To między innymi mechanizm, który blokuje przyswajanie nowości i powoduje, że im więcej się już umiesz, tym trudniej ci się tego oduczyć i zastąpić czymś innym. Paradoksalnie – im jesteś inteligentniejszy, tym częściej popełniasz błędy i nie myślisz krytycznie. Wynika to ze zdolności do szybkiego łączenia faktów oraz z doświadczenia i zdobytej na jego podstawie wiedzy, a także pewności siebie, które nie skłaniają do weryfikowania przekonań za każdym razem. Przyswajanie czegoś nowego zawsze oznacza zmianę w tym, kto przyswaja. “Kto się uczy, ryzykuje utratę tożsamości” – mówi Spitzer. Dzieci dopiero budują swoją tożsamość, więc uczą się szybko i są elastyczne, dorośli swoją tożsamość już stworzyli i bronią się przed jej zmianą. Reagują więc zawstydzeniem, obniżeniem samooceny zamiast ciekawością lub właściwą dzieciom ekscytacją w związku z czymś nowym. Dlatego znacznie lepiej jest budować swoją tożsamość na wartościach – na przykład na trosce o środowisko, niż na przekonaniach, ponieważ wiedza wciąż ewoluuje, pojawiają się nowe rozwiązania, które wywracają nasz światopogląd do góry nogami.
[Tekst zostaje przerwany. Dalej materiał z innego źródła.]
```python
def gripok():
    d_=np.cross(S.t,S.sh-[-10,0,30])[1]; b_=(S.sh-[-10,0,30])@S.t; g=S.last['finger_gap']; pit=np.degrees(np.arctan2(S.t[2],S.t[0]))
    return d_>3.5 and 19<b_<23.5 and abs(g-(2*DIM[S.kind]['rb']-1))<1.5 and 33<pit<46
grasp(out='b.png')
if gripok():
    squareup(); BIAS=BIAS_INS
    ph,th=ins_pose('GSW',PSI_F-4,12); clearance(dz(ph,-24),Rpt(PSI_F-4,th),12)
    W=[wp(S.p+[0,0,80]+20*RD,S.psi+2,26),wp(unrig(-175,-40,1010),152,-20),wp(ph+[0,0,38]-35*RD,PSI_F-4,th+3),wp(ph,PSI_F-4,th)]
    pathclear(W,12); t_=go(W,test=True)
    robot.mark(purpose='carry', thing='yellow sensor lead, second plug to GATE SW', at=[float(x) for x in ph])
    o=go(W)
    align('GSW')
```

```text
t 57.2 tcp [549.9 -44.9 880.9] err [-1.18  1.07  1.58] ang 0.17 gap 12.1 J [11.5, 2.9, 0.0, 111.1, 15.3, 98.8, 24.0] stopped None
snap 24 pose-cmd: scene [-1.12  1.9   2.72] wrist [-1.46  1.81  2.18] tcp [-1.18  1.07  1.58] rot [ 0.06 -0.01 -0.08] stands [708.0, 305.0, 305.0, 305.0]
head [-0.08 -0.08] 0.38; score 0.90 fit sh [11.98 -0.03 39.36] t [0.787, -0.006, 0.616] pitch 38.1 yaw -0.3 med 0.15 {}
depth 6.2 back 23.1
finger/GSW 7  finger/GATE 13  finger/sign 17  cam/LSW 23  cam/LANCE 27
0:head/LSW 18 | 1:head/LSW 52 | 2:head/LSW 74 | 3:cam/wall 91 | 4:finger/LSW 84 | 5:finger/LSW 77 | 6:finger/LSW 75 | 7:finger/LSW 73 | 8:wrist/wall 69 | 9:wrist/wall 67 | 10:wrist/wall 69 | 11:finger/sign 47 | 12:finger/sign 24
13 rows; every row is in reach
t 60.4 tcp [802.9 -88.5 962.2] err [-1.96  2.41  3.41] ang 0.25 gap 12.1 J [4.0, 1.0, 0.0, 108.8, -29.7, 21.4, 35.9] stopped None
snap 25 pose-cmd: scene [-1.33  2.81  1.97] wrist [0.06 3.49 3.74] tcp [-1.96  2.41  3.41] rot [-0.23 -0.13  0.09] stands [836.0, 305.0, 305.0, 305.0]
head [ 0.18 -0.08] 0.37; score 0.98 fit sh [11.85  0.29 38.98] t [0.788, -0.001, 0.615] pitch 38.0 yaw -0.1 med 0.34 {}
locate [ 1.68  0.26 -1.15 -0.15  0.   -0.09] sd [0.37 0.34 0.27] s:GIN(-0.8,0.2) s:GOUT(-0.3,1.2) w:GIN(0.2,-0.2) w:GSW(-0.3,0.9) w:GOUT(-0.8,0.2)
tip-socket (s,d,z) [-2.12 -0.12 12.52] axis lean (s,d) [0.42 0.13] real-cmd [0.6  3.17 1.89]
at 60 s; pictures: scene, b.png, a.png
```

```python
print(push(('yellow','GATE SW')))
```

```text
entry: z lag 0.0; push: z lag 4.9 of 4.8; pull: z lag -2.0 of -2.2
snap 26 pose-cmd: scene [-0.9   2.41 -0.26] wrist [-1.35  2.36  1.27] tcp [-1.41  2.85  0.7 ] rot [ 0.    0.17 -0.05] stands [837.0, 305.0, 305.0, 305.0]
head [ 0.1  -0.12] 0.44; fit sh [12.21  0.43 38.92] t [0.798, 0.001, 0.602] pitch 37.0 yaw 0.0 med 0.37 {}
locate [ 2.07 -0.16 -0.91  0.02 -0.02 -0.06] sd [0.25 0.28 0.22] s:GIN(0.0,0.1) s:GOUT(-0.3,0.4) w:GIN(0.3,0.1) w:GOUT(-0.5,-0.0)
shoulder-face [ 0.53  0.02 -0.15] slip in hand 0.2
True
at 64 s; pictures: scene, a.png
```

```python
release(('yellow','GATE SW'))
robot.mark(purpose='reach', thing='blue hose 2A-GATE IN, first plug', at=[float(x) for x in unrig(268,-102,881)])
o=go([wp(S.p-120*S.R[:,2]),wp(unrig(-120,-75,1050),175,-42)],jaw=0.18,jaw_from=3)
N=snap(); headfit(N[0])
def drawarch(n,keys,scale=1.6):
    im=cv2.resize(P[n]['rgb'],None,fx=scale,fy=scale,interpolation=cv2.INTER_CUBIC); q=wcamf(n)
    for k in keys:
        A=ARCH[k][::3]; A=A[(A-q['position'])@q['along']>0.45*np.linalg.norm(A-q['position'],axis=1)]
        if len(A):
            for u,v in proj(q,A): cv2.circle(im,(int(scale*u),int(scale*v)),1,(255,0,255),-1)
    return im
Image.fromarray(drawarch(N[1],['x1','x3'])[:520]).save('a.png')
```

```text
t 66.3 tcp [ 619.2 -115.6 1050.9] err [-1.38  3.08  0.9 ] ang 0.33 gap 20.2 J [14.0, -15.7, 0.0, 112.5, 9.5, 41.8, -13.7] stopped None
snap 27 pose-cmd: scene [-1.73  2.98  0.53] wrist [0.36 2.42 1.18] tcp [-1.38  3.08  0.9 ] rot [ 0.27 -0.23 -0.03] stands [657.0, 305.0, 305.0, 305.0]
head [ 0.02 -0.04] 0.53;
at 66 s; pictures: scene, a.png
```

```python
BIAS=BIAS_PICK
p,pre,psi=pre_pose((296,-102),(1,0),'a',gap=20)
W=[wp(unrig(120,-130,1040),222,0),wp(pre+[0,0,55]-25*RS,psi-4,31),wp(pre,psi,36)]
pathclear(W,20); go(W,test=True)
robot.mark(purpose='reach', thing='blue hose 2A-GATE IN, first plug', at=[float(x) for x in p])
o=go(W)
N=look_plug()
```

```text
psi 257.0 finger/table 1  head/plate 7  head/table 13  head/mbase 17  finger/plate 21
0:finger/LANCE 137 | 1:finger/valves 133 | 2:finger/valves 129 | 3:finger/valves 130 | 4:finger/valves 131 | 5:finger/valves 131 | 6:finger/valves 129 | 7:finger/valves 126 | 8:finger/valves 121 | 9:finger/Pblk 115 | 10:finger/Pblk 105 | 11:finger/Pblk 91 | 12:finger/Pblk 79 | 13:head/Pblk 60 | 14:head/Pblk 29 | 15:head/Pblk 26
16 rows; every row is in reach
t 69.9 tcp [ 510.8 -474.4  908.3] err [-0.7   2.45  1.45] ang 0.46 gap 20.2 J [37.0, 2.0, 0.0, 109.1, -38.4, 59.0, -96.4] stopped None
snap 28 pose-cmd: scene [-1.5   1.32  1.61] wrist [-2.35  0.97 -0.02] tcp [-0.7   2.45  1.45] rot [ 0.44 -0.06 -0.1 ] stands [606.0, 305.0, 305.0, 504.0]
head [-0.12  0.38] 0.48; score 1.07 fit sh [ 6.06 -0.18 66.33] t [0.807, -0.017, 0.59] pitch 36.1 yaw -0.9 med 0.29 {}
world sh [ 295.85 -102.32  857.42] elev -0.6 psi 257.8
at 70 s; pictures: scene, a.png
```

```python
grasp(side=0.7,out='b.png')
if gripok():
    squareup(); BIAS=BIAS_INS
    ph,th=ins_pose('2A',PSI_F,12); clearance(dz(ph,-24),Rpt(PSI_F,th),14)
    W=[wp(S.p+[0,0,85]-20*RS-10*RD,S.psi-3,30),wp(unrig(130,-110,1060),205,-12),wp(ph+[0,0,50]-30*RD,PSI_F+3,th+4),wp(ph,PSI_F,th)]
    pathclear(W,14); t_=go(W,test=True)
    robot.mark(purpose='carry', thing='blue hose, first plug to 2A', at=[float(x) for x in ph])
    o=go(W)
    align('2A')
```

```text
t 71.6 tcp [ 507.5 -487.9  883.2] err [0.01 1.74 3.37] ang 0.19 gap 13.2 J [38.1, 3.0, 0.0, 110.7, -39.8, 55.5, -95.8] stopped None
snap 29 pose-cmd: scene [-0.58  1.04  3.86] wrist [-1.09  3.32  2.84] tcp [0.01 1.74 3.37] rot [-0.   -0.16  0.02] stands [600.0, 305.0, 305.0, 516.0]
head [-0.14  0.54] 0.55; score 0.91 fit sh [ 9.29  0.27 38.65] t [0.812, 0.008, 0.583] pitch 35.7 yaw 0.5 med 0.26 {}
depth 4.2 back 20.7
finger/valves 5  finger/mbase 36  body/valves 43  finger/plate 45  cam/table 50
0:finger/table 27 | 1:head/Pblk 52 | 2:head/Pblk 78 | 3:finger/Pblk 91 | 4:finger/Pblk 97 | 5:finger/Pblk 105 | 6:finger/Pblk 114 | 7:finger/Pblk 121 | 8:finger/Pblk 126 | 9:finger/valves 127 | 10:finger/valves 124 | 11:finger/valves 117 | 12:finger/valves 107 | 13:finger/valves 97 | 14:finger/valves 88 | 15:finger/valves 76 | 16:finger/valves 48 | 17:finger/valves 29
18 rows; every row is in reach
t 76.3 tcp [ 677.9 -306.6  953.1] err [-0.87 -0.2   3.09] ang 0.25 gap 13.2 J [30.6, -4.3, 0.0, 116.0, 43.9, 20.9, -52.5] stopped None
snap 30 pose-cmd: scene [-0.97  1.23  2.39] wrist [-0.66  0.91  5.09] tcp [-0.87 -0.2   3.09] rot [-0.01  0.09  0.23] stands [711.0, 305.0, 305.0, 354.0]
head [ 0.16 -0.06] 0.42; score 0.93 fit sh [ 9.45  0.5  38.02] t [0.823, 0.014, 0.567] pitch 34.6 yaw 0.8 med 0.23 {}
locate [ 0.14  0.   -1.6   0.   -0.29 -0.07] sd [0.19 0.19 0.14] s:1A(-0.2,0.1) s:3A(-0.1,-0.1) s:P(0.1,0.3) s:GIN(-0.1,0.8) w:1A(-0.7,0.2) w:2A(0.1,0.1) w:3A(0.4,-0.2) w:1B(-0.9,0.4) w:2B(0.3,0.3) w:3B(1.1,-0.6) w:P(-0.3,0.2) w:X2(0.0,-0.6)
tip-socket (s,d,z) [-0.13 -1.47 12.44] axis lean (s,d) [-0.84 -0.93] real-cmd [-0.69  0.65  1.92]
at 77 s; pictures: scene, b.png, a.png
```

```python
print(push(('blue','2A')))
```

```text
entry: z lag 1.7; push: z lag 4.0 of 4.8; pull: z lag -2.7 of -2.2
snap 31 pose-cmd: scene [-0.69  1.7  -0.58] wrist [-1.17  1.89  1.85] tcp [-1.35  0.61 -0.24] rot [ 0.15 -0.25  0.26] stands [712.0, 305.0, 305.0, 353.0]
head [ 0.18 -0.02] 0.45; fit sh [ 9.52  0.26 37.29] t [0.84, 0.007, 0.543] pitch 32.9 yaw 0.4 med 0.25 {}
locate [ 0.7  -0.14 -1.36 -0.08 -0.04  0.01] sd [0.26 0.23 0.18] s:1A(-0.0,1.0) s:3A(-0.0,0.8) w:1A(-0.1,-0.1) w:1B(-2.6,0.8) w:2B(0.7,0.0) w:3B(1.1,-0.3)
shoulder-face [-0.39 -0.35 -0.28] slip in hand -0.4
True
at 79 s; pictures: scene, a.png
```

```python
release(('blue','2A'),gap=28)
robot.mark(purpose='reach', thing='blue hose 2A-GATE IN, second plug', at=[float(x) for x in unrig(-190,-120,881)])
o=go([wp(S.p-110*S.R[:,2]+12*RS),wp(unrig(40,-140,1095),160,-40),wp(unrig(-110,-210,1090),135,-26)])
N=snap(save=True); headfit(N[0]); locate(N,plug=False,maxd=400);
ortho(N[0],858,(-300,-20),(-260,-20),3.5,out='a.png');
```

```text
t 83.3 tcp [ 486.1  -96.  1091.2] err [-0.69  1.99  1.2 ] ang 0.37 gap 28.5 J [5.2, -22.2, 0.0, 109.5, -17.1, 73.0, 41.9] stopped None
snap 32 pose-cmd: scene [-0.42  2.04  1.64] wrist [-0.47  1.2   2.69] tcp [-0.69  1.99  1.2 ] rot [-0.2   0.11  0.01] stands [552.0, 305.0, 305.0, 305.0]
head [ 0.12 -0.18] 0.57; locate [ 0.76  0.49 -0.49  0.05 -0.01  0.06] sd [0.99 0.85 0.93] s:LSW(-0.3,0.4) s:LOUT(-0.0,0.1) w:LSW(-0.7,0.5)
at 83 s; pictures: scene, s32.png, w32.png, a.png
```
Dlaczego zmiana nawyków jest tak trudna?
Dlatego właśnie Twój mózg, który wprawdzie potrafi świetnie działać na automatycznym pilocie, utrudnia ci wprowadzanie zmian. Przy okazji tłumi niepotrzebne z jego (czyli twojego!) punktu widzenia refleksje i pytania “Hej, ale właściwie dlaczego tak robię? Dlaczego nie zrobić tego inaczej?”. Przejście na ten poziom refleksji – poziom meta – nie leży w interesie twojego mózgu. Dlatego nawyki udaje się zmieniać tylko 1/3 ludzi, którzy podejmują takie próby. Możemy próbować pracować z przekonaniami i własną tożsamością – w dalszej części pokażemy, jak tego dokonać i do czego się to przydaje.
Kim jest Manfred Spitzer?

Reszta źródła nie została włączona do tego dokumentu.